French budgetary situation ‘very serious’, says new prime minister

France's budgetary situation is "very serious", the new Prime Minister Michel Barnier told AFP on Wednesday, saying more information was needed to gauge the "precise reality" of French public finances.

French budgetary situation 'very serious', says new prime minister

France was placed on a formal procedure for violating European Union budgetary rules before Barnier became head of government earlier this month, while the Bank of France warned this week that a projected return to EU deficit rules by 2027 was “not realistic”.

France’s public sector deficit is projected to reach around 5.6 percent of GDP this year and go over six percent in 2025, which compares with EU rules calling for a three-percent ceiling on deficits.

Barnier, appointed by President Emmanuel Macron after protracted wrangling in the wake of an inconclusive parliamentary election, has floated possible tax rises to help stabilise finances, a measure Macron has ruled out during the seven years he has been president.

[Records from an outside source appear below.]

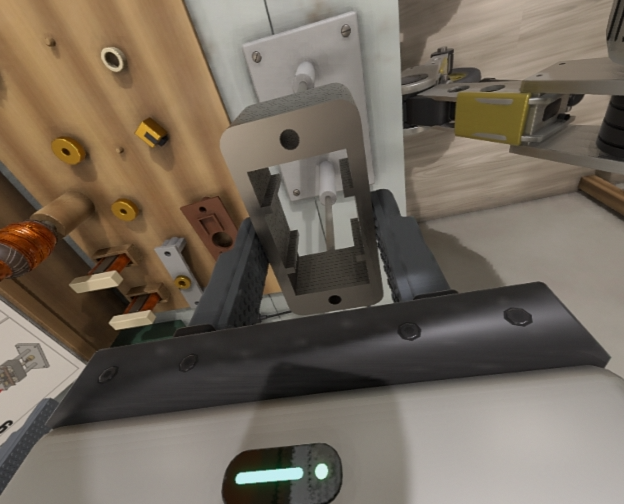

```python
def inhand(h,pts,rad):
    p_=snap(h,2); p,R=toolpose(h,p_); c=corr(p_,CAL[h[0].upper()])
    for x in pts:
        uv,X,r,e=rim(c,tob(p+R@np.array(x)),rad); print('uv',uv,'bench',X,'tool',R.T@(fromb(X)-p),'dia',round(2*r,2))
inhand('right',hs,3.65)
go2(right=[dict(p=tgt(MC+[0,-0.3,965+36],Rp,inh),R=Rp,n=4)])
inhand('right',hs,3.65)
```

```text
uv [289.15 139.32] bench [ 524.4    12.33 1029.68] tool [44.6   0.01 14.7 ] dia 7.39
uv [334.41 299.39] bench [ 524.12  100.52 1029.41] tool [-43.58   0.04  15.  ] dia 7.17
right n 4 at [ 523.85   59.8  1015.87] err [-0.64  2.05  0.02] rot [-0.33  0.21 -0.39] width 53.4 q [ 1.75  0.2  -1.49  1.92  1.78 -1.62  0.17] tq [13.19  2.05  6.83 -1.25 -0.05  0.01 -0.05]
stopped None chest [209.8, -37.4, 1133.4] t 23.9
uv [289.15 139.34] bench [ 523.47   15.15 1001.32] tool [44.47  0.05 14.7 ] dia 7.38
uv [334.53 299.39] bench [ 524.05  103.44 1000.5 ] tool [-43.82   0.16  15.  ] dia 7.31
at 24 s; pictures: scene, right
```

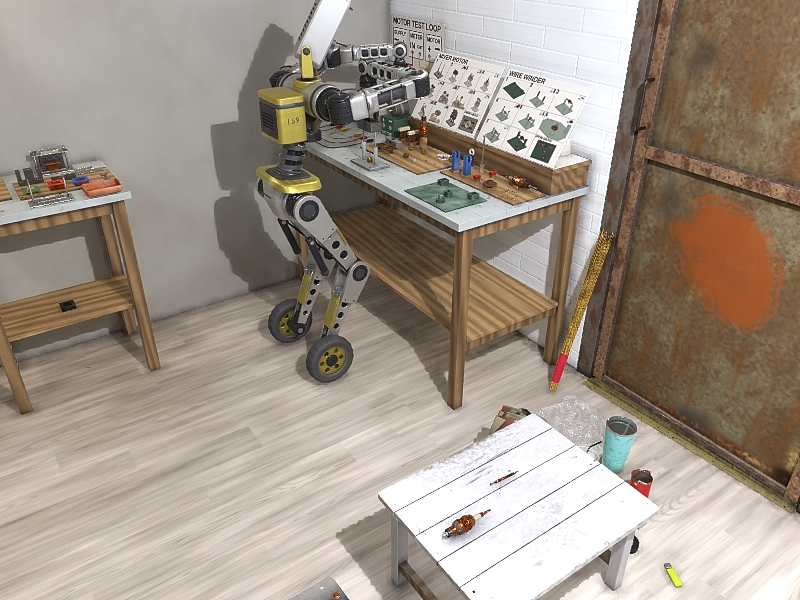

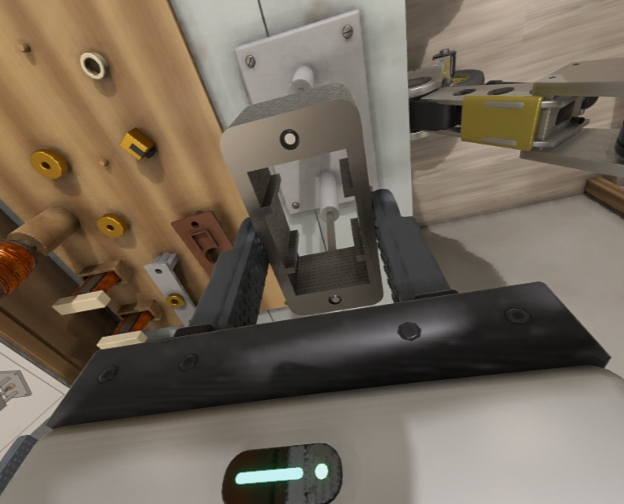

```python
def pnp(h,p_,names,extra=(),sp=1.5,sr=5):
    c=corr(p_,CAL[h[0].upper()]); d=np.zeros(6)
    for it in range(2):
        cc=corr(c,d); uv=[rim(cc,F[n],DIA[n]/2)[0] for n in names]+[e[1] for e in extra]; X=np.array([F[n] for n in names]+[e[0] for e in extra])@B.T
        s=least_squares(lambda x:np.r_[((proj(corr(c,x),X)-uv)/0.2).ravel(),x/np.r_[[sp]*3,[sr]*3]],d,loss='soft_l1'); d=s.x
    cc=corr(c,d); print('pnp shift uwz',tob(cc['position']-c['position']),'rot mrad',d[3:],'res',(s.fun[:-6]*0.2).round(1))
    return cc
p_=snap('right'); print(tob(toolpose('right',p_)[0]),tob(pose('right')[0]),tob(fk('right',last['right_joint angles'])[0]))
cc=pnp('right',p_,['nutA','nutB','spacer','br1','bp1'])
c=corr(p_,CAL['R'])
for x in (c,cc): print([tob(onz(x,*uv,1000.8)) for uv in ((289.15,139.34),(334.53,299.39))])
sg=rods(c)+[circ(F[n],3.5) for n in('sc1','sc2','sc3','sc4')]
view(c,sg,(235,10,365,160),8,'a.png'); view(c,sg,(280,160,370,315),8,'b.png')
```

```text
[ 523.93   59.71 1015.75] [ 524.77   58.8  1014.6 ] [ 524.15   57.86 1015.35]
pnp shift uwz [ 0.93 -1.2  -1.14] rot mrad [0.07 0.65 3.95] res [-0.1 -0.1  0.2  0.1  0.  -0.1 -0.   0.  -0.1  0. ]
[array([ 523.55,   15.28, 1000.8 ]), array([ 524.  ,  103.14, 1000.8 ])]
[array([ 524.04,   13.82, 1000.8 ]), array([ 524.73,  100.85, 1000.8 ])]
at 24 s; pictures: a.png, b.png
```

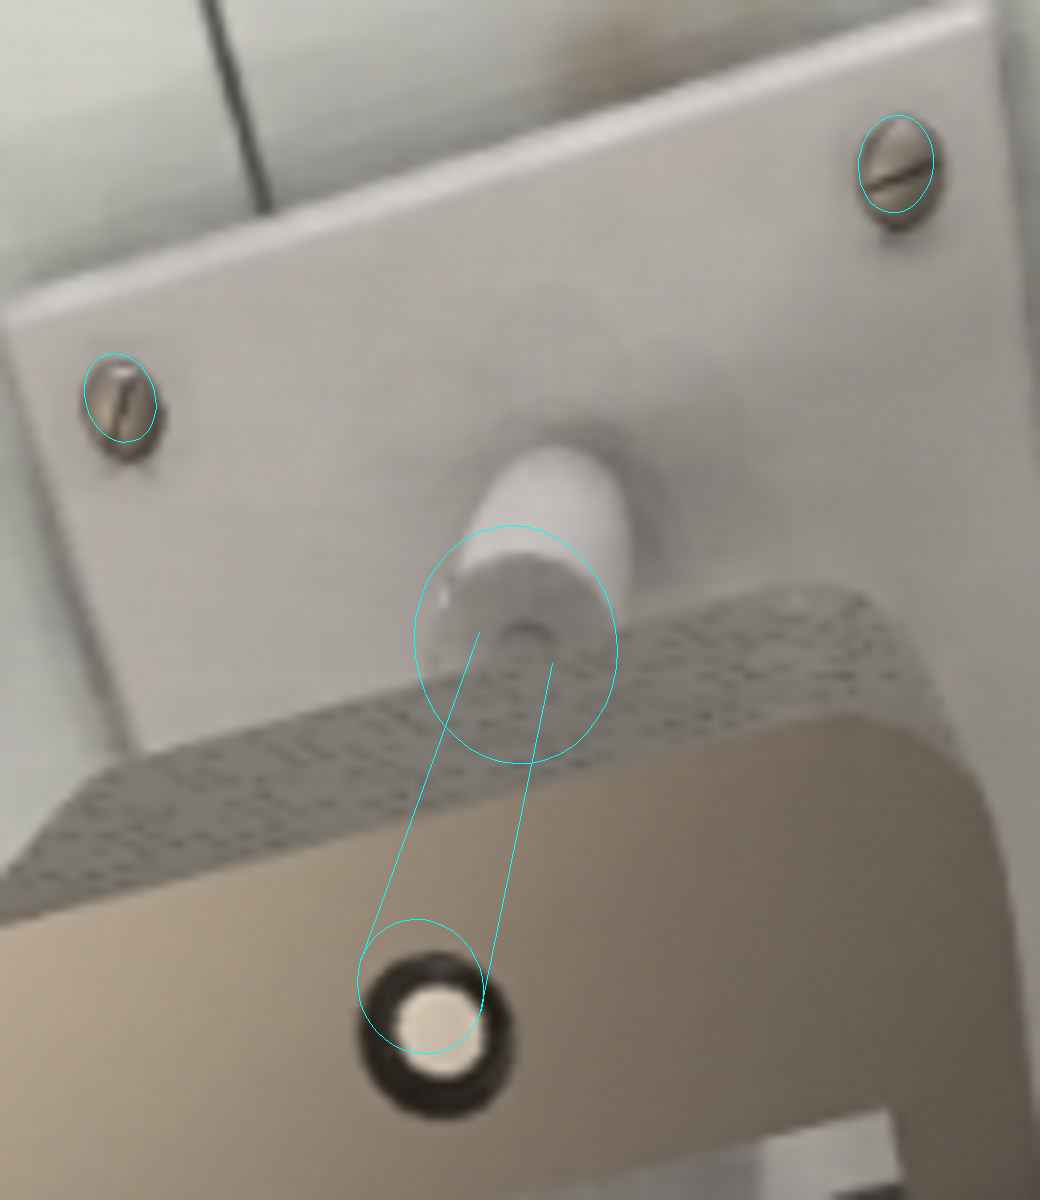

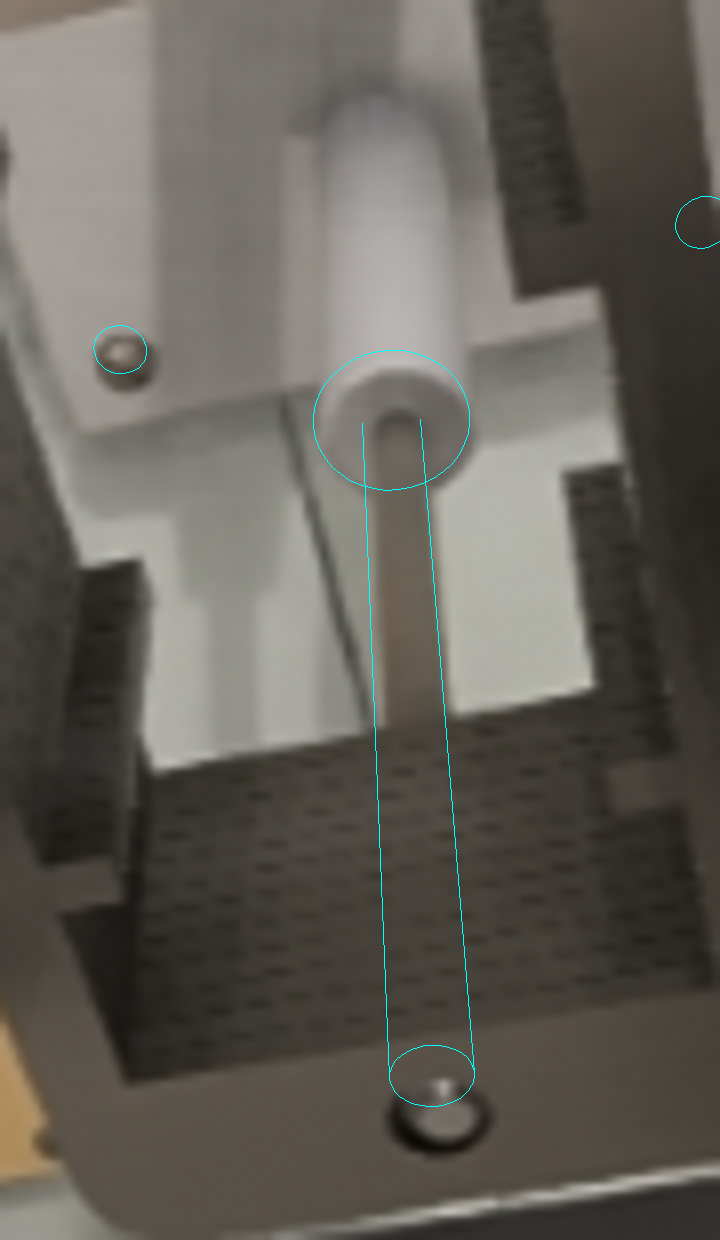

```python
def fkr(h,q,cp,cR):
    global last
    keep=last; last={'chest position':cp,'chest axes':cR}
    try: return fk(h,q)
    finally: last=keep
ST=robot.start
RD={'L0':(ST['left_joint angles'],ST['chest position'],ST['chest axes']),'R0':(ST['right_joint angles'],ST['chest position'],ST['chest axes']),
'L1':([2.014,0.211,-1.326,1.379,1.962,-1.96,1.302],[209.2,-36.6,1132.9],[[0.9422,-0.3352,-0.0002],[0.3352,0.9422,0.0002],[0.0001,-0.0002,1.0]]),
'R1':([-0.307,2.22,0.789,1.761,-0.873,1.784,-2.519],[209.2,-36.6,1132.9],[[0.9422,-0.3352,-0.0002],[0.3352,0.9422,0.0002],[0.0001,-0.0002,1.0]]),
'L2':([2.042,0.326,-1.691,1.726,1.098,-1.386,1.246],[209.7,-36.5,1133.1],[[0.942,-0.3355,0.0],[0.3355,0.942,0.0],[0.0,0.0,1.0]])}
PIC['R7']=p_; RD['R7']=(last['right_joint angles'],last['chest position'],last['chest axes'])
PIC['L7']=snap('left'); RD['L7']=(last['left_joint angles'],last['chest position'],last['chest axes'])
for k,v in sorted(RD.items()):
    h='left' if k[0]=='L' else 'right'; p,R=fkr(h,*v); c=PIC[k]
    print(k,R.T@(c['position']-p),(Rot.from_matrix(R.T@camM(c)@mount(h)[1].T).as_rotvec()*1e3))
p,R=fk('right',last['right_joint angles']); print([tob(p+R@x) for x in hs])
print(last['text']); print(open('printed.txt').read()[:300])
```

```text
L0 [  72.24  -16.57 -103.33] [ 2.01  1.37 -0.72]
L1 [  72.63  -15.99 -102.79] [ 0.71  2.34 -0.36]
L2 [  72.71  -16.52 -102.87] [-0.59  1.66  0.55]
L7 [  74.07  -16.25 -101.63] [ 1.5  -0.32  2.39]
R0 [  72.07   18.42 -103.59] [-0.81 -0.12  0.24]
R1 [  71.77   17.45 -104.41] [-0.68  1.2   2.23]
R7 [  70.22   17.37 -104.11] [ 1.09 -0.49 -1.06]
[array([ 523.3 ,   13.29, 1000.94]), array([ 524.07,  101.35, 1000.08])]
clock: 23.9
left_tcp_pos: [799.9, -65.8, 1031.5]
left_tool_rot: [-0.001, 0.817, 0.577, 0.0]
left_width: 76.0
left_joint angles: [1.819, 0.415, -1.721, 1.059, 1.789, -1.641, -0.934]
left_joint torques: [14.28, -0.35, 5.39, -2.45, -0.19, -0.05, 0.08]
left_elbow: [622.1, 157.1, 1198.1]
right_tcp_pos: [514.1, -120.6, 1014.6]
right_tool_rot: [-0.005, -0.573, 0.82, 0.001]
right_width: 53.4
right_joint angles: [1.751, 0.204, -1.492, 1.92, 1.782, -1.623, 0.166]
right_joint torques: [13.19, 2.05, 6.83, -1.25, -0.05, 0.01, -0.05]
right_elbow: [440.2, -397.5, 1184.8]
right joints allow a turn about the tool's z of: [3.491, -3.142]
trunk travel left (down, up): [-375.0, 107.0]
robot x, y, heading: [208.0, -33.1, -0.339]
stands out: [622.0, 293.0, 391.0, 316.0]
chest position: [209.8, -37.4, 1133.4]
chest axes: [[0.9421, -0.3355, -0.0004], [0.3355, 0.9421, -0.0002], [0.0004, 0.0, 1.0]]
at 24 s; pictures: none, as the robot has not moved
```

“I am discovering that the country’s budgetary situation is very serious,” Barnier said in a statement to AFP.

“This situation requires more than just pretty statements. It requires responsible action,” he said.

The new prime minister, who has yet to appoint a cabinet, is to submit a 2025 budget to parliament next month, in what is expected to be the first major test for the incoming administration.

However several high profile politicians have ruled out joining a government that is committed to tax rises.